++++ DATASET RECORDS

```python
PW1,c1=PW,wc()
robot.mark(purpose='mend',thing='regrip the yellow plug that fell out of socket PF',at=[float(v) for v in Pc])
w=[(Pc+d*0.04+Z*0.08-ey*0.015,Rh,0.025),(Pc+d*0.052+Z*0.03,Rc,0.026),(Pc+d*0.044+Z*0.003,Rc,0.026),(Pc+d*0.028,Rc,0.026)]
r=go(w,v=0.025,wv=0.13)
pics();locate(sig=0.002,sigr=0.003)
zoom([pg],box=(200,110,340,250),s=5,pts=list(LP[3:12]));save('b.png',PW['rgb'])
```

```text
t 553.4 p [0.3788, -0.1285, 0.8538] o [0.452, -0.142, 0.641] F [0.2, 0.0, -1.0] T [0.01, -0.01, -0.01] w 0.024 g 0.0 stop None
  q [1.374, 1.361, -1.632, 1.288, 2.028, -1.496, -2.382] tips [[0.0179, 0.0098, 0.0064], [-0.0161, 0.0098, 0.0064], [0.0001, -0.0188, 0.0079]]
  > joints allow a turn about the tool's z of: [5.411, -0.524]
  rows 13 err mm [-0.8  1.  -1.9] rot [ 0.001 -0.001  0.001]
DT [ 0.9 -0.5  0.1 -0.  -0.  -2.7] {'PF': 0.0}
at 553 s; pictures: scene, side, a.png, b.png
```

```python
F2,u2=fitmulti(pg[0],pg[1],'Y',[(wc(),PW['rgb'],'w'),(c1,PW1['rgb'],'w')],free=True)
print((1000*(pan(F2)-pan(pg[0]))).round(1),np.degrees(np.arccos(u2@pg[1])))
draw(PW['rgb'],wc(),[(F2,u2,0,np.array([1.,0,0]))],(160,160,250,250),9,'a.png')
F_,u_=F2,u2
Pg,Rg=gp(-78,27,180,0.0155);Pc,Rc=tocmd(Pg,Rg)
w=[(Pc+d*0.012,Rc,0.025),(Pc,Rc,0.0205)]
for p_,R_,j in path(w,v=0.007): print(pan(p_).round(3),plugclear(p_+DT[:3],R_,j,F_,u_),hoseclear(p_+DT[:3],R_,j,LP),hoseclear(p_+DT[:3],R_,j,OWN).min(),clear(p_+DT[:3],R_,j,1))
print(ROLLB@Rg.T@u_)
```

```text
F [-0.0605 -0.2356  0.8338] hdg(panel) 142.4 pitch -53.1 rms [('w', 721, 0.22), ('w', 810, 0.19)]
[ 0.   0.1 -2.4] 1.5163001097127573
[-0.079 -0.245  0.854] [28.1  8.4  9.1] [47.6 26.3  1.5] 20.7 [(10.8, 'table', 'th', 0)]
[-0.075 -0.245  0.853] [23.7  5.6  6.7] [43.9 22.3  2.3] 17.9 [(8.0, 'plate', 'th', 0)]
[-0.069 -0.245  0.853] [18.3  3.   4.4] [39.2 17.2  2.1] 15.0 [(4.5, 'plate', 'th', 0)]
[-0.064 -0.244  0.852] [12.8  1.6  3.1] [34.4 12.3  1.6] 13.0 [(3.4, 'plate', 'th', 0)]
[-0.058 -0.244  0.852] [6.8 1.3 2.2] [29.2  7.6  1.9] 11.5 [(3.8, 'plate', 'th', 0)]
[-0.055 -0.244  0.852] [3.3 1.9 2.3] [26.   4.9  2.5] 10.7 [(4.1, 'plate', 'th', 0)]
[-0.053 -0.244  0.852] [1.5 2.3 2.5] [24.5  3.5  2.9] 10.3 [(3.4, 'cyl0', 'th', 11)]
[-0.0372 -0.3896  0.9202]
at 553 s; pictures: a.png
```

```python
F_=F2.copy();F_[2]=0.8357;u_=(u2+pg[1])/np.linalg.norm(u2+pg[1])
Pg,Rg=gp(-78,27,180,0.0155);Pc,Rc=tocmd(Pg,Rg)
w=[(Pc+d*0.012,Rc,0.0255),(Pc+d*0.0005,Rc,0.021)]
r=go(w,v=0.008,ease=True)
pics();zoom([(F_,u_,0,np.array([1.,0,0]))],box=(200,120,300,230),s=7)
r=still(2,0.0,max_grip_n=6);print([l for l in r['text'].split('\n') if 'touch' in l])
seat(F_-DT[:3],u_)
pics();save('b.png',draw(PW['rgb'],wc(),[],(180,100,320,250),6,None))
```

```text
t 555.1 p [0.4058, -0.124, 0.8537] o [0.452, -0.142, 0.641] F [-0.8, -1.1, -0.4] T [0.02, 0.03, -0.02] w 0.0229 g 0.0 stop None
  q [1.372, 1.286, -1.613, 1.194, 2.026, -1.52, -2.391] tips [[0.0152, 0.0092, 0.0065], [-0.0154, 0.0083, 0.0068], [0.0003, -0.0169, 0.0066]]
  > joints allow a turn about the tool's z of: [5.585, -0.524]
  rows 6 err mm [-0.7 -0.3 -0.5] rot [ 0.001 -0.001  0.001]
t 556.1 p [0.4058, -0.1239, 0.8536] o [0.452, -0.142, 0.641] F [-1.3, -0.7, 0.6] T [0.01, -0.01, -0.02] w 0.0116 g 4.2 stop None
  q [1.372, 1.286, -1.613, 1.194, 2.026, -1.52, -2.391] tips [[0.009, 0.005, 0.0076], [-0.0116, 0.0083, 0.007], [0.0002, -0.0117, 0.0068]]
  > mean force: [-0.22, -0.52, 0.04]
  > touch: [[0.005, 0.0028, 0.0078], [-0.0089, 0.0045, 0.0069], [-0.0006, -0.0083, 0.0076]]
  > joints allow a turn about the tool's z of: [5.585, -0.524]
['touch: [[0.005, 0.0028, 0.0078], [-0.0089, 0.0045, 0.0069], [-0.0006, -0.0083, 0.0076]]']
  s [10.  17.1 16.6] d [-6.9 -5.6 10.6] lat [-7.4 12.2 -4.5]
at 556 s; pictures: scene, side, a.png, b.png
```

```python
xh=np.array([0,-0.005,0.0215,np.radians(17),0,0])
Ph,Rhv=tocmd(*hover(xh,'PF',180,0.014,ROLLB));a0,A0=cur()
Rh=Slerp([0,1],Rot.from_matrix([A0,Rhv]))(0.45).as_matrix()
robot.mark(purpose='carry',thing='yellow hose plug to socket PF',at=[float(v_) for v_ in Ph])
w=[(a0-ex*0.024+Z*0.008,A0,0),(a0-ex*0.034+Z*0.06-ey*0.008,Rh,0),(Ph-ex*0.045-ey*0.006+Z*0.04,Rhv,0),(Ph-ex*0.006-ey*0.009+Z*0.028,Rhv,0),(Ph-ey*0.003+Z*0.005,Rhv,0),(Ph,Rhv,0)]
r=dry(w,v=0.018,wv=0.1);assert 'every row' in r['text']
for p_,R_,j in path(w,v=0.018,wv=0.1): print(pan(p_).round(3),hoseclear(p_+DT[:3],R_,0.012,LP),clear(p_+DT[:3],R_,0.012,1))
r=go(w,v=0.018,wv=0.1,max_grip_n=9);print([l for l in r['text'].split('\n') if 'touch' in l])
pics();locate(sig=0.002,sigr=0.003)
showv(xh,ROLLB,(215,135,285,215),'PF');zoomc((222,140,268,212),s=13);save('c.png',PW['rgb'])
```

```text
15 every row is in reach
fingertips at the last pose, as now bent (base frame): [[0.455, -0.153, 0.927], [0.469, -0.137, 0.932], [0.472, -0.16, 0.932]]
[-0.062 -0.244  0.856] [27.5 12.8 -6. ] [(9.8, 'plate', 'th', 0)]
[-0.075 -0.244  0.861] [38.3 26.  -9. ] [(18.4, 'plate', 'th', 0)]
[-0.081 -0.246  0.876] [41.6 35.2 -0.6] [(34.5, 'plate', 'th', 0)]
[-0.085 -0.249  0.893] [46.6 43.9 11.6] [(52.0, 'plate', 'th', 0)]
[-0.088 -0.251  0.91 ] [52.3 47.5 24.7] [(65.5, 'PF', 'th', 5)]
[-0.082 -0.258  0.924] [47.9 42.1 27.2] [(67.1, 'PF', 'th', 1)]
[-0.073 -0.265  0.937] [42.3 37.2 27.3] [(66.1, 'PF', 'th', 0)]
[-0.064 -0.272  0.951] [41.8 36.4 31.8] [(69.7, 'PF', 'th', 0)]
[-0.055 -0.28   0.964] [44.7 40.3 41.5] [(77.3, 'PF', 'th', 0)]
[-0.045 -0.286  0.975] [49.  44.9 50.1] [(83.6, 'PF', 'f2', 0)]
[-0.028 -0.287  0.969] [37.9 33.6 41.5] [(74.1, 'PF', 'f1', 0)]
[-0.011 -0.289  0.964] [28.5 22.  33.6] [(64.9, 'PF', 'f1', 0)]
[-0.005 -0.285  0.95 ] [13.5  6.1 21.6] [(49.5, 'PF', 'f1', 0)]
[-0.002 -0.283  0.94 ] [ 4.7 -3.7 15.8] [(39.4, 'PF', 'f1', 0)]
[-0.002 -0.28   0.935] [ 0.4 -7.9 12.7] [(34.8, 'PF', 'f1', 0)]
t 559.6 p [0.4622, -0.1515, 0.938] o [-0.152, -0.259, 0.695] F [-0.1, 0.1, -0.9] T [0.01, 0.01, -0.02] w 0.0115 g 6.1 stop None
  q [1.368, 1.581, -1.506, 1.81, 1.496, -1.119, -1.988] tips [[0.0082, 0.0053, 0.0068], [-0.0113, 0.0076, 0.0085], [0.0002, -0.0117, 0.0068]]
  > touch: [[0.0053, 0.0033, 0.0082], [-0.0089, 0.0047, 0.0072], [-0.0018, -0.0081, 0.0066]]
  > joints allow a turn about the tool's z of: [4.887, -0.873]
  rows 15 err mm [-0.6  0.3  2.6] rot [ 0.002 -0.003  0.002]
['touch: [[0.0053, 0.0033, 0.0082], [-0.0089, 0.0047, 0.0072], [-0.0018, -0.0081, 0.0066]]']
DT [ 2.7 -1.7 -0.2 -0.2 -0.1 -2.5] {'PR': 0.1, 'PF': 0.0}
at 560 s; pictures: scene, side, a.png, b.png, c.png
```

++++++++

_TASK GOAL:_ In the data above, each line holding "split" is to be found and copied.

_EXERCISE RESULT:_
r=still(2,0.0,max_grip_n=6);print([l for l in r['text'].split('\n') if 'touch' in l])
r=go(w,v=0.018,wv=0.1,max_grip_n=9);print([l for l in r['text'].split('\n') if 'touch' in l])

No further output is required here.